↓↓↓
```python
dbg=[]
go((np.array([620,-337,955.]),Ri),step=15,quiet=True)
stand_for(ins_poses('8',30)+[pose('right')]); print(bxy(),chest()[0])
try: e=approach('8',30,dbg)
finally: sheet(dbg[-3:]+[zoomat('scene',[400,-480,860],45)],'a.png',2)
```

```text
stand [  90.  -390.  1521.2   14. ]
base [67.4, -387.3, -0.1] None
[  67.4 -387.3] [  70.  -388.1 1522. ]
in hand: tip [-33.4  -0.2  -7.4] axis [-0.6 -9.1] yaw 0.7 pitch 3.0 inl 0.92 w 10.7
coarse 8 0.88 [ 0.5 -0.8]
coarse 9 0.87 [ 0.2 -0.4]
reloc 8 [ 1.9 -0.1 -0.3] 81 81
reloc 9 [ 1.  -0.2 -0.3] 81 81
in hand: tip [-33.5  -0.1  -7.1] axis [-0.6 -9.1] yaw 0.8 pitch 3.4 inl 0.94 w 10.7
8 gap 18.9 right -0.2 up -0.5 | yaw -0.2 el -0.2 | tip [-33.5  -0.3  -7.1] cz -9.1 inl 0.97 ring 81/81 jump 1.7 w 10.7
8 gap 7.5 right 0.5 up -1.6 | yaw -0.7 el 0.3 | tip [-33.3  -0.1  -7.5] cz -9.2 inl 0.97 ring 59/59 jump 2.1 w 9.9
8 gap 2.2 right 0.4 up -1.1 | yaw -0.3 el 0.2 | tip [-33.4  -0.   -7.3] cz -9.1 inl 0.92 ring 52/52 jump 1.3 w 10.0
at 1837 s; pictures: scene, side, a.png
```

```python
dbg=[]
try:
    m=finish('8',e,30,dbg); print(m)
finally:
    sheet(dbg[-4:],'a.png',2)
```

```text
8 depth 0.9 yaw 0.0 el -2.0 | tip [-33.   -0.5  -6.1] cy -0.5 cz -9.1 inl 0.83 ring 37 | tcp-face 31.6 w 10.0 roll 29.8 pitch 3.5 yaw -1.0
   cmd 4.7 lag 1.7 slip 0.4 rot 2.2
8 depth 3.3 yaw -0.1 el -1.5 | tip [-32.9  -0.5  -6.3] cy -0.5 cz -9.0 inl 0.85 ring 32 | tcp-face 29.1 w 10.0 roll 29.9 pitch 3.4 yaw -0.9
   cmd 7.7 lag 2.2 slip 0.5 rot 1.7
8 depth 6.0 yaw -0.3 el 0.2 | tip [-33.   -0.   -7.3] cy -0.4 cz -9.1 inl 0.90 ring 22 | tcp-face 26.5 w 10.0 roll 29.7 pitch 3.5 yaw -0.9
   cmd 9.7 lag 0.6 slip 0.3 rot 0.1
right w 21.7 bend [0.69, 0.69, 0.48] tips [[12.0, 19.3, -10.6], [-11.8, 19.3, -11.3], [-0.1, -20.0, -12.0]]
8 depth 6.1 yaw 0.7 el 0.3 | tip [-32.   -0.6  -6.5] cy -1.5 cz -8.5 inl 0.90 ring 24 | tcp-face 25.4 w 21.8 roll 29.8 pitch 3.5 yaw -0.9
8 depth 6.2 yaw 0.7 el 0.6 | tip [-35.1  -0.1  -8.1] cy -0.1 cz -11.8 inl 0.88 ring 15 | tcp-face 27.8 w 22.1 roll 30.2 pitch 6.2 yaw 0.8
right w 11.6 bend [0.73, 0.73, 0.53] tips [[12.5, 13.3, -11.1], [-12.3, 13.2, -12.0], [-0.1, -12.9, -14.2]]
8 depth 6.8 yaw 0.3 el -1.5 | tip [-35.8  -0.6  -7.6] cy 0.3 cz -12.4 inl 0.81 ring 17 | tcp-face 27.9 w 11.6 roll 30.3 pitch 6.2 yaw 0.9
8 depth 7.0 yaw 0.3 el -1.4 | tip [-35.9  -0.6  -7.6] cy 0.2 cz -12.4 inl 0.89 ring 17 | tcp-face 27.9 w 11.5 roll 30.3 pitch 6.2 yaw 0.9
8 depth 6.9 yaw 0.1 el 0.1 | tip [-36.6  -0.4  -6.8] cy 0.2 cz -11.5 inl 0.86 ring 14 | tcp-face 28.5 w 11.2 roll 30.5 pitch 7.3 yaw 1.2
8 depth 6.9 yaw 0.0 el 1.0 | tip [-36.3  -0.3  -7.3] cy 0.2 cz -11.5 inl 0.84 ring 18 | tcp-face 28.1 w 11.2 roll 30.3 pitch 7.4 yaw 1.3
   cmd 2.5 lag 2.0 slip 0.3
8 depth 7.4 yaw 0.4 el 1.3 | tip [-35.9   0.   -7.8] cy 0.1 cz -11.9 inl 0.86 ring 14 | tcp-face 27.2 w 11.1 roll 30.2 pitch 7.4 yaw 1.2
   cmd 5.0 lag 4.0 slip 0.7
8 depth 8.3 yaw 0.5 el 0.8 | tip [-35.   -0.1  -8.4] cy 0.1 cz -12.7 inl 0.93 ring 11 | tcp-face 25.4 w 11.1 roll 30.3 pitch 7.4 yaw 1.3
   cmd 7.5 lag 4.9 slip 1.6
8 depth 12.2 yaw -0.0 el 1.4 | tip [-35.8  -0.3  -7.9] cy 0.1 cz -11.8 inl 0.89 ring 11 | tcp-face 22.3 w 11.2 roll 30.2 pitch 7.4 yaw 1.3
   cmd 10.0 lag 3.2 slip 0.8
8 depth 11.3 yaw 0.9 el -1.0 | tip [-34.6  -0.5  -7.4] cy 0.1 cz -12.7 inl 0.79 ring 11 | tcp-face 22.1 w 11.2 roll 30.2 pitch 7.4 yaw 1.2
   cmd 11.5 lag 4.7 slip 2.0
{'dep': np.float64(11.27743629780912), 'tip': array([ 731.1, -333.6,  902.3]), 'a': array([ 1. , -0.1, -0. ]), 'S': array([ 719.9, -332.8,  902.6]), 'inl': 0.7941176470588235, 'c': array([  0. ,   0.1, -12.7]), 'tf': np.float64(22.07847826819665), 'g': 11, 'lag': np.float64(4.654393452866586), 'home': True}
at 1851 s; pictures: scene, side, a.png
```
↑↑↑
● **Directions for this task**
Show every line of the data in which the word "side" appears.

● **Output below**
at 1837 s; pictures: scene, side, a.png
at 1851 s; pictures: scene, side, a.png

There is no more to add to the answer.